RIZOGALO: CREAMY RICE PUDDING
Yield:
10-12
Ingredients
- ¾ cup rice
- 2 cups water
- ¼ teaspoon salt
- 6 cups whole milk
- 1 cup plus ¼ cup sugar
- 4 egg yolks
- 2 cups heavy cream
- 1 teaspoon corn starch
- 1 teaspoon orange zest
- 1 teaspoon vanilla extract
- Cinnamon to sprinkle on top
Instructions
- I grew up eating this comforting dessert. My mom made her rizogalo with lemon zest, but I thought I'd kick it up a notch (like Emeril says) and make it more decadent like a custard 🙂
- So in came the egg yolks, the cream and my favorite winter flavorings: orange zest and cinnamon. You can definitely serve this dessert year round, but I find myself making this more in the colder months. It's rich and comforting warm or cold! Feel free to substitute the orange zest and to add your favorite flavors: almond extract, raisins, rose water; whatever suits your fancy!

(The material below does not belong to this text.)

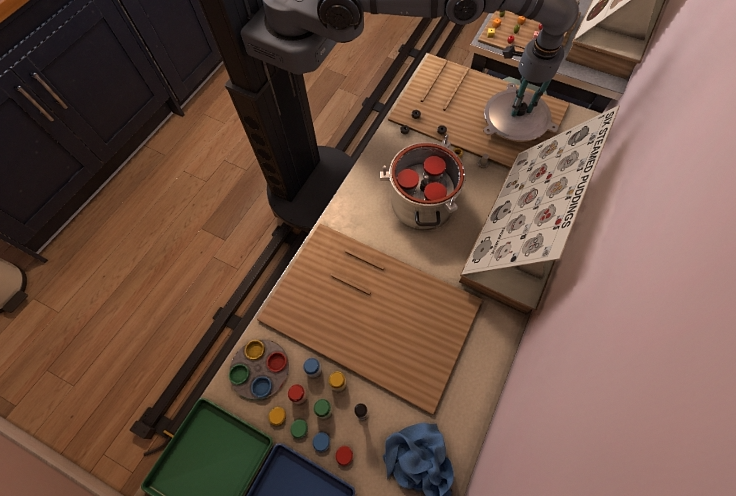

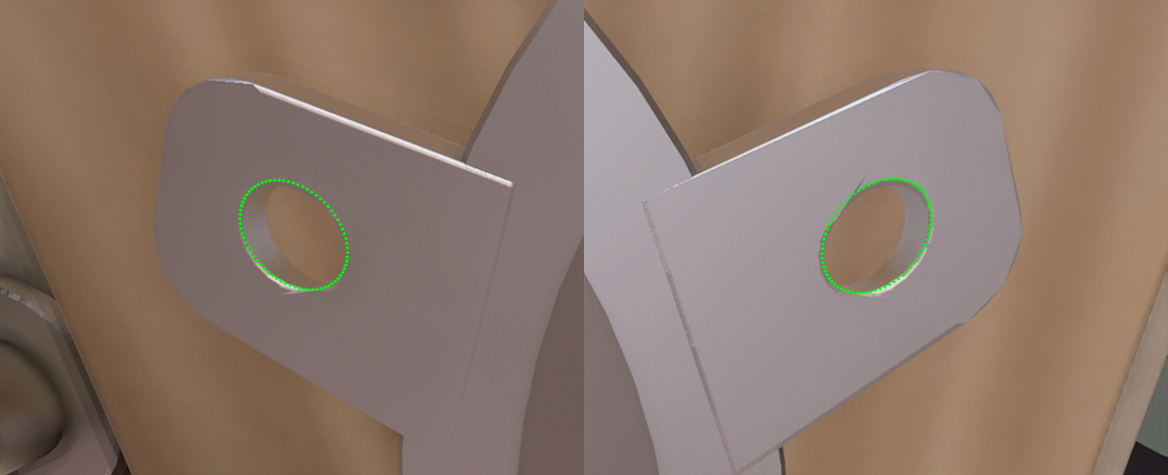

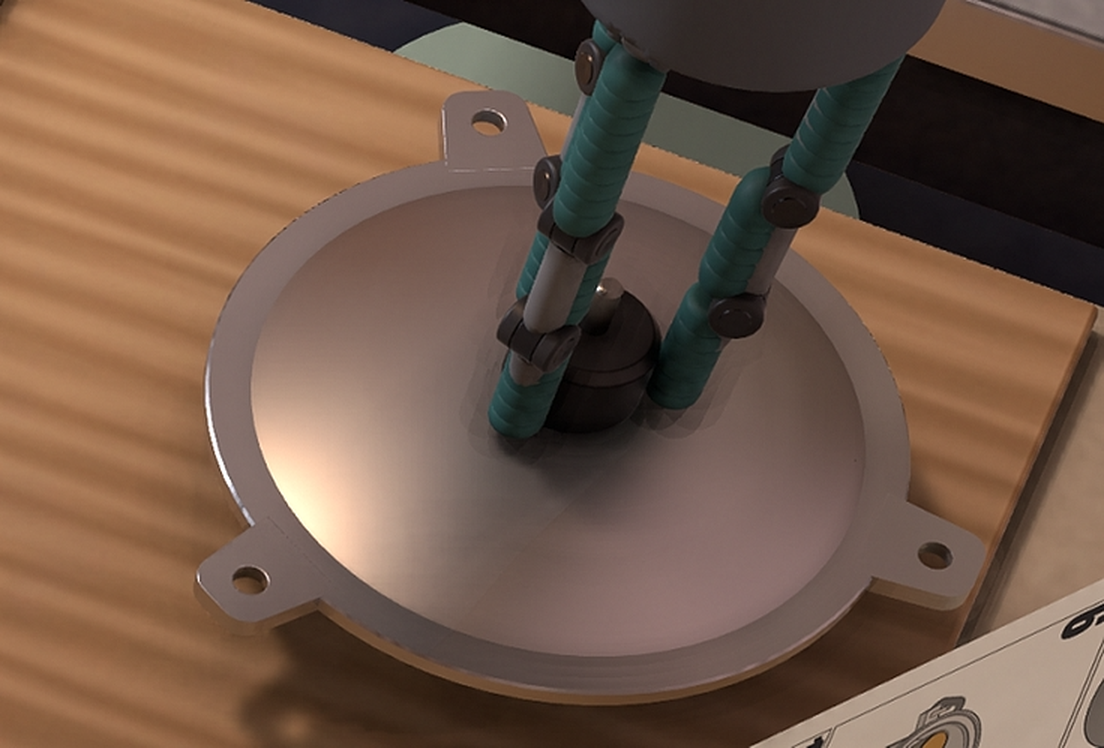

- Bring rice, salt and water to a boil in a pot and reduce heat. Let simmer until rice absorbs all of the water stirring occasionally. About 10 minutes.
- Add milk and 1 cup sugar and bring to a boil. Reduce heat to medium and cook for about 25 minutes, or until mixture thickens and rice is very tender.
- Puree the mixture for a few seconds with an immersion blender until it's creamy but there should still be some whole pieces of rice for texture.
- In a separate bowl whisk egg yolks with the remaining ¼ cup sugar ,orange zest and cornstarch. Add the heavy cream and mix it.
- Pour about one cup of the hot pudding mixture into the egg mixture and whisk it while adding a little more hot pudding mixture. This will temper the eggs so that they don’t scramble (nobody likes scrambled eggs in their pudding...)
- Add the egg mixture back to the pot and cook for about 5 more minutes over medium heat, stirring so that it doesn't burn.
- Add 1 teaspoon vanilla extract and stir. Pour into small serving bowls or in a large serving bowl and sprinkle cinnamon on top; lots of cinnamon!! You can also garnish it with some toasted almonds for crunch 🙂
- Refrigerate until cold and serve.
When do you cover the pot and when do you not cover it.